En 2022, et pour la neuvième année consécutive, la croissance économique la plus élevée d’Afrique subsaharienne a été enregistrée par sa zone francophone, qui est restée la partie la moins touchée par l’inflation et l’endettement. Une tendance qui devrait se maintenir malgré le risque de propagation de l’instabilité politique à certains pays clés.
Selon les toutes dernières données de la Banque mondiale, l’Afrique subsaharienne francophone, vaste ensemble de 22 pays, a enregistré une croissance économique globale de 5,1% en 2022, tandis que le reste de l’Afrique subsaharienne, essentiellement anglophone, enregistrait un taux de 3%. Dans le même temps, d'après les données du FMI, cet ensemble francophone a affiché un taux d’inflation de 7,2% (contre 24,4 %) et une dette publique représentant 49,7% du PIB fin 2022 (contre 60,6%). Seuls deux pays de langue française faisaient partie des dix pays subsahariens les plus endettés, le Congo et Maurice.
Sur la décennie 2013-2022, la croissance annuelle s’est donc établie à 3,5% pour l’Afrique subsaharienne francophone, et à seulement 2,2% pour le reste de l’Afrique subsaharienne, dont la progression a même été inférieure à la croissance démographique. Les quatre premières économies francophones ont enregistré les taux annuels suivants : 7,1% pour la Côte d’Ivoire, 5,8% pour la RDC, 3,9% pour le Cameroun et 5,1% pour le Sénégal. En parallèle, les quatre premières économies non francophones ont été globalement moins dynamiques : 2,4% pour le Nigeria, 0,9% pour l’Afrique du Sud, 8,3% pour l’Éthiopie (deuxième pays le plus pauvre du monde il y a une décennie) et 4,4% pour le Kenya. Sur la même période, le taux d’inflation annuel s’est établi à 3,6% pour l’Afrique subsaharienne francophone (2% en zone CFA), et à 15,5% pour le reste de l’Afrique subsaharienne.
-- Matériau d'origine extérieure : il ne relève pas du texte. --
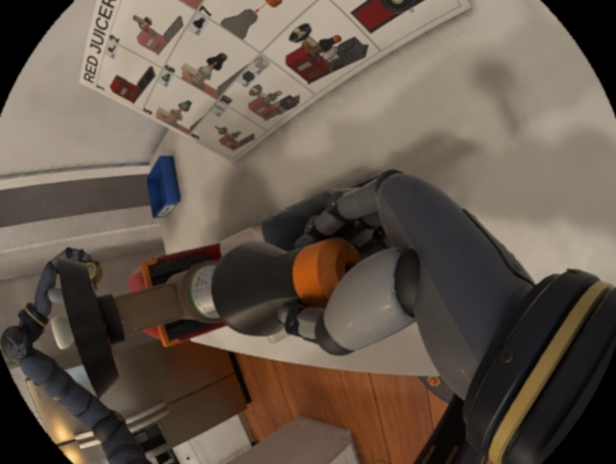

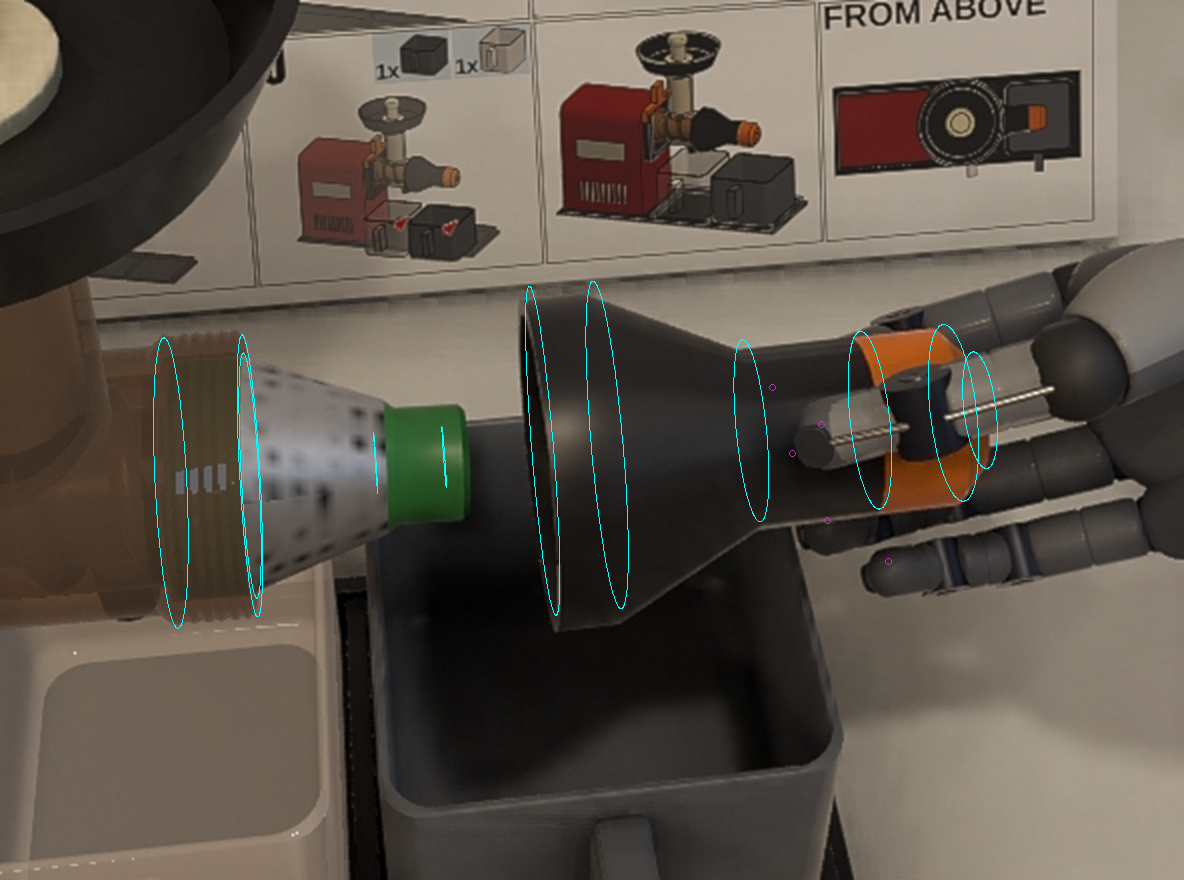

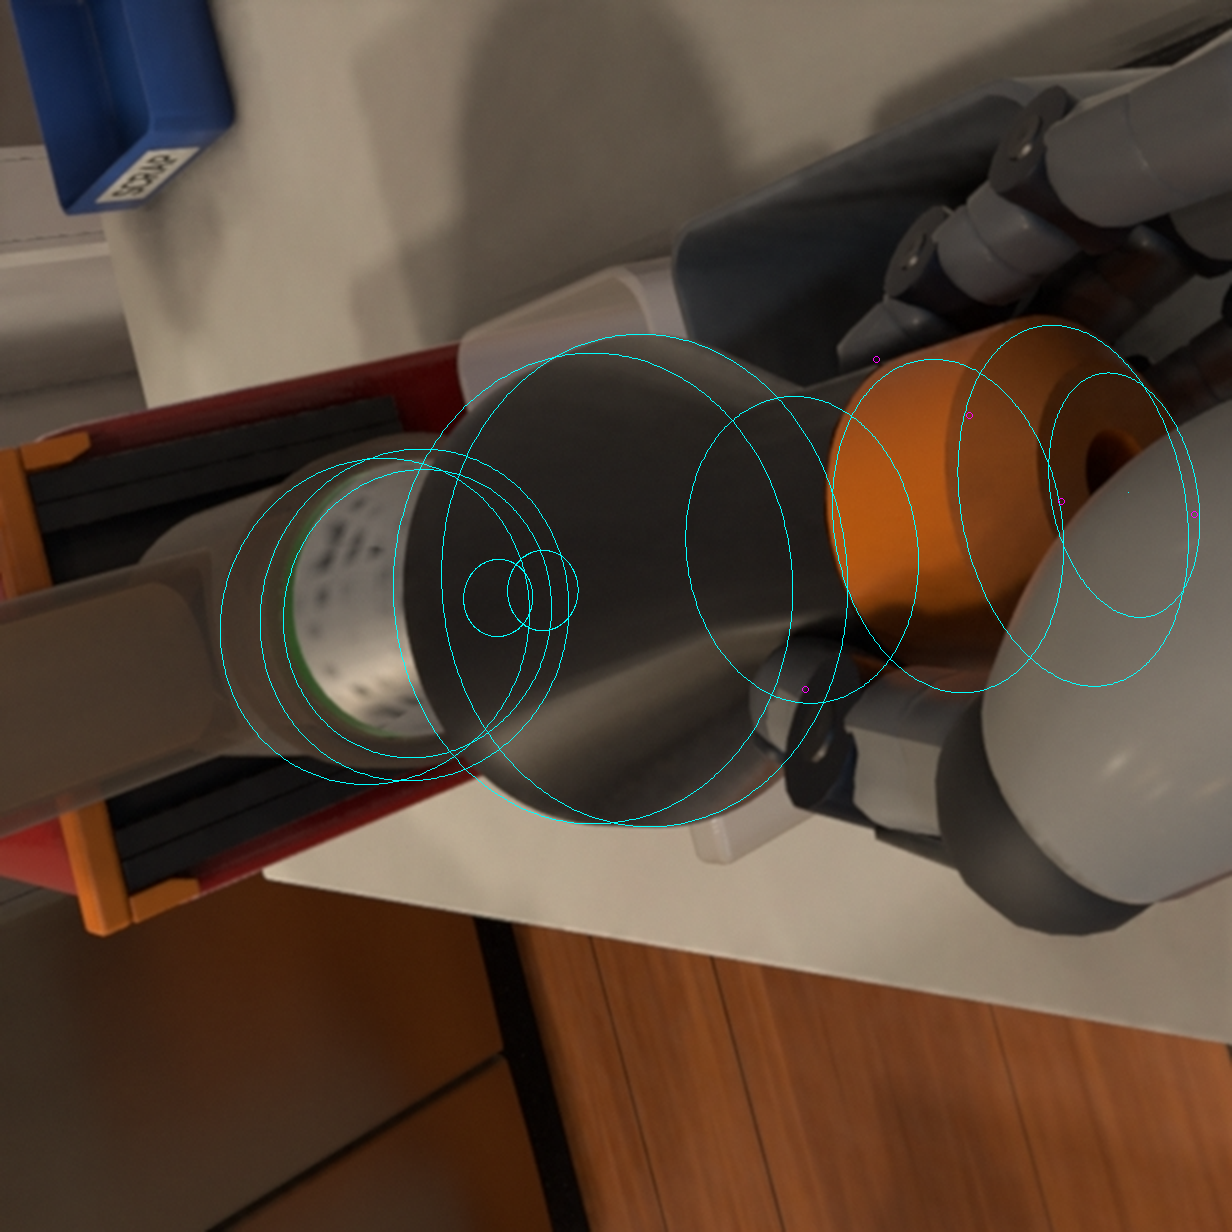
Bien qu’affecté par la hausse du cours des hydrocarbures et des denrées alimentaires importées, l’espace UEMOA, qui recouvre sept des neuf pays de l’Afrique de l’Ouest francophone, s’est distingué avec une croissance de 5,5% en 2022, et une progression annuelle de 5,6% sur la décennie écoulée. Cet espace confirme ainsi son statut de plus vaste zone de forte croissance du continent, alors même qu’il n’en est pas la partie la plus pauvre (l’Afrique de l’Est étant la région la moins développée, et la plus touchée par l’instabilité et les conflits).
Dans ce cadre, et hors petits pays de moins de 1,5 million d’habitants, la Côte d’Ivoire est même récemment devenue le premier pays africain assez modestement pourvu en richesses naturelles à dépasser en PIB par habitant un pays d’Amérique hispanique, à savoir le Nicaragua (2 486 dollars par habitant début 2023, contre 2 255). Par ailleurs, en Afrique centrale, le Gabon a consolidé son statut de pays le plus riche d’Afrique continentale, devant le Botswana, second producteur mondial de diamants et doté du même poids démographique, mais où 26% de la population n’est pas raccordée au réseau électrique, contre seulement 8% au Gabon…
Le franc CFA, outil de stabilité
Les bonnes performances de l’Afrique francophone s’expliquent principalement par les grandes avancées faites par la majorité des pays en matière de bonne gouvernance, de diversification et de climat des affaires, comme l’indiquent les fortes progressions réalisées dans différents classements internationaux, et en particulier en Afrique de l’Ouest. Par ailleurs, l’adhésion au franc CFA, qui regroupe 13 des 22 pays francophones subsahariens, ainsi que la Guinée-Bissau, a été un facteur de stabilité, et notamment en matière d’inflation et de pouvoir d’achat.
La tendance devrait se poursuivre en 2023 et 2024, avec notamment des taux de croissance attendus, selon le FMI, à 6,2% et 6,6% pour la Côte d’Ivoire, et à 6,7% et 4,7% pour la RDC. Toutefois, certains pays importants d’Afrique francophone, comme le Sénégal, devront faire preuve d’une grande vigilance face au risque d’instabilité alimenté par certaines parties locales ou étrangères, très actives en matière de désinformation sur les réseaux sociaux. Une instabilité qui pourrait affecter leur dynamisme, et remettre en cause les grands progrès socio-économiques de ces dernières années.